One Islamic cleric told The Media Line that few of those he has spoken with online have a grasp of the Koran or Sharia (Islamic law).
“Some men I have talked to are illiterate and rely on others to interpret Sharia for them,” said the cleric who spoke on the condition of anonymity. “These new guys have no idea what they are talking about. And those who do know how to read justify their violence by deliberating misinterpreting the facts.”
The cleric said he believes that non-Saudis are members of the new militant cell.

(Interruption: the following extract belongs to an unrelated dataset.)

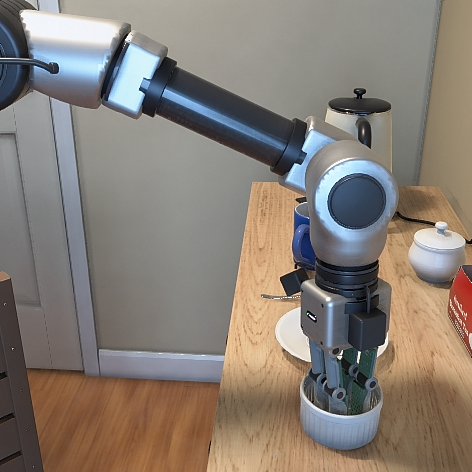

This new breed, he said, rather work to compromise Saudi security and wreak havoc inside the kingdom’s borders than fight in Syria or engage in attacks in Western countries. He said they are Yemenis who work with al-Qaida leader Ayman Al-Zawahiri to radicalize Saudis, using online social networking.
Middle East analyst Ahrari disagrees. “I don’t believe the Saudi propaganda that foreigners are involved in providing intellectual fuel to the new breed of Saudi al-Qaida. Ayman Al-Zawahiri is too busy hiding his hide from getting targeted by the US drones in the Pakistan-Afghan border area to be directing anything.”